I’ve made the argument that [those] can be related to the problems he was having with the writing of the book … A lot of it was about the problem of how to write: How to get free of his influences and write the way he wanted to.

The book is a kind of Oedipal struggle, then?

I don’t know if I’d say Oedipal. But in addition to trying to be different from the minimalists – I think of the book as a response to [Raymond] Carver-style writing – he’s also trying to get out from under Pynchon and DeLillo and the people who overshadowed him.
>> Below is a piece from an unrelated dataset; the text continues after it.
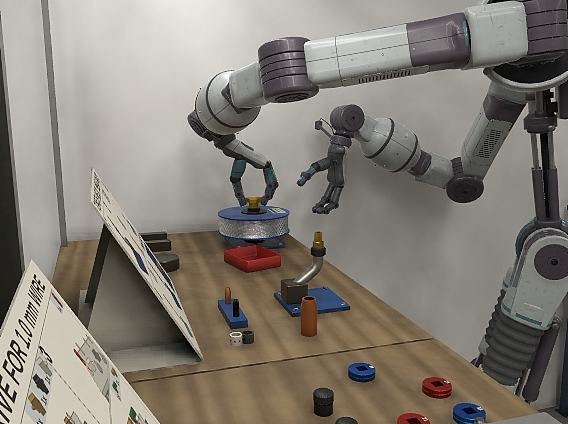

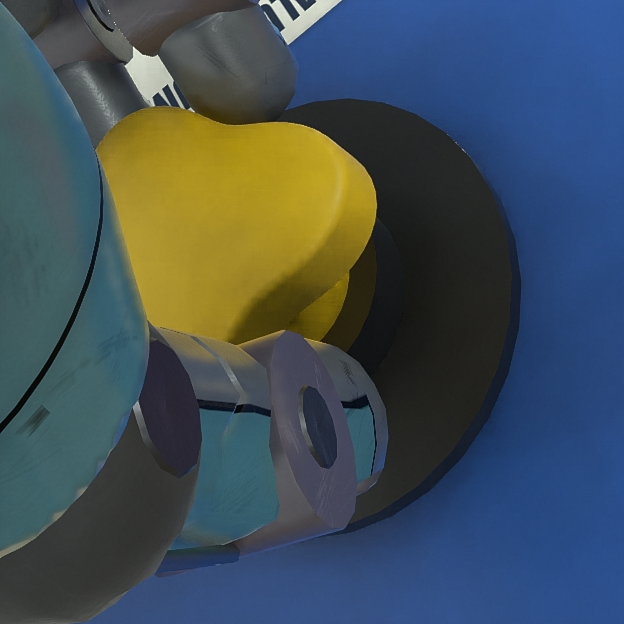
If you read Hal as the Wallace figure, he’s trying to figure out how to be, how to move forward, how to create.

That’s actually what I love about this book: A lot of people are talking around this anniversary that it’s the greatest novel of the 20th century, or the greatest novel they’ve ever read. I think it’s a great novel, but it’s at least as great for the struggle it shows with its influences, and its characters' struggles with addiction, as it is for being a great success. [Its strength] actually comes from the way it’s struggling.

The book was heavily marketed when it came out: It was a new novel by a promising young novelist. How did readers and the press receive it in 1996?
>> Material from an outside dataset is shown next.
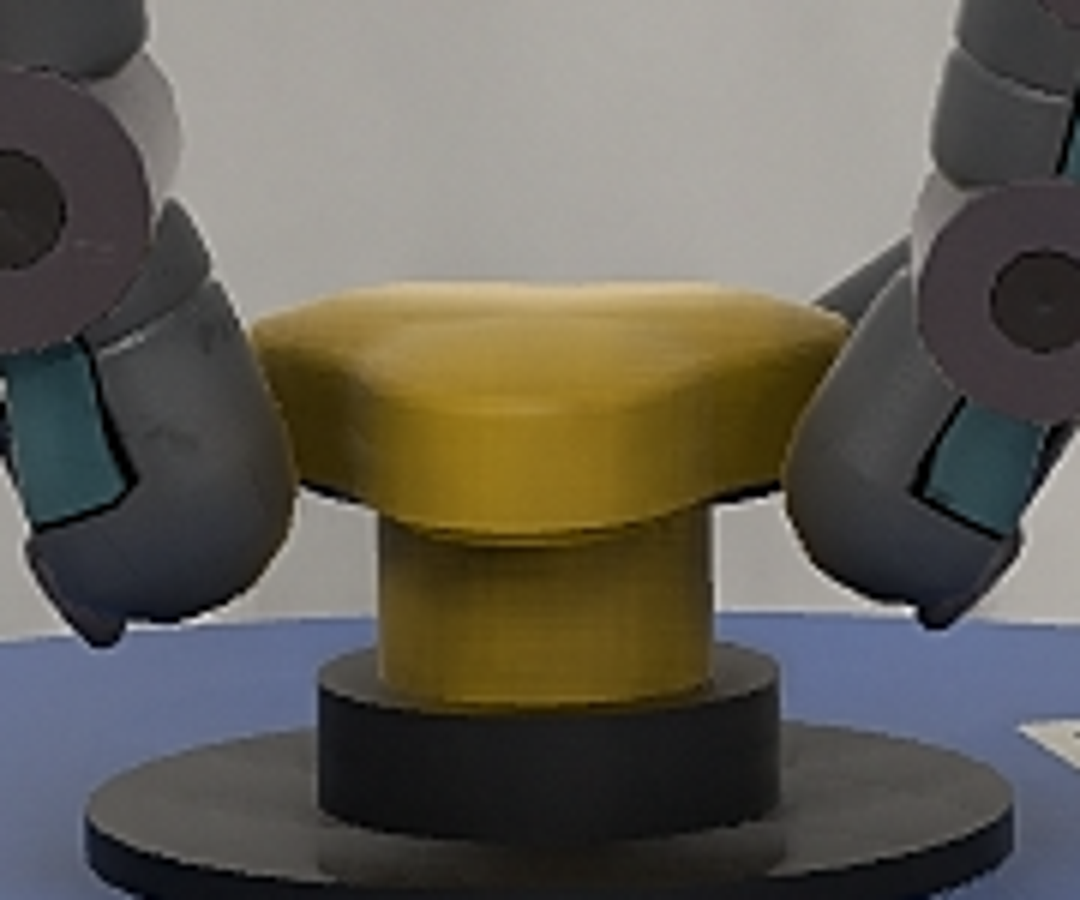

Its landing was prepared for – there was a postcard pre-publication campaign, a lot of buzz created by  and everyone at [publisher Little, Brown.] So people were sort of primed to receive a book by a great young novelist who’d done an amazing thing. A lot of people agreed.

There was some skepticism about it: Some said, “That’s a little bit long for me.” Some found it self-indulgent. It’s a certain kind of sense of humor and way of thinking which I don’t think is for everyone.

Wallace was born in 1962, before the usual start-date for Generation X. But is it in some ways a quintessentially Gen X book?

That depends on your definition of Gen X, which demographer you agree with: A lot of them start it at 1960, which sort of slides him in there.

I think it’s very much a Gen X novel – I’m writing a book about that now, about Gen X and fiction. I think the feeling of trying to get free of the past, which you came to too late to be part of, and uncertainty of how to move into the future… Because for Gen X in a particular way, the future is an uncertain and scary thing – I think the book is all about that. Even down to the structure, the way it begins at the end. It’s all about how to get out of this historical rut.

In some ways it’s a very generational book, and that could work against its timelessness, whatever that means. But in other ways it’s a universal young person’s book. Length aside, it’ll be a “Catcher in the Rye” for the next however-many decades. In that it really just captures that trying-to-be-in-the-world feeling. What Wallace called “What it’s like to be a fucking human being,” if I recall.

At this point there’s a Wallace cult. At what point did that shape up, and what made it happen?

It quickly became the book to be seen on the subway reading. Which didn’t require reading it, really.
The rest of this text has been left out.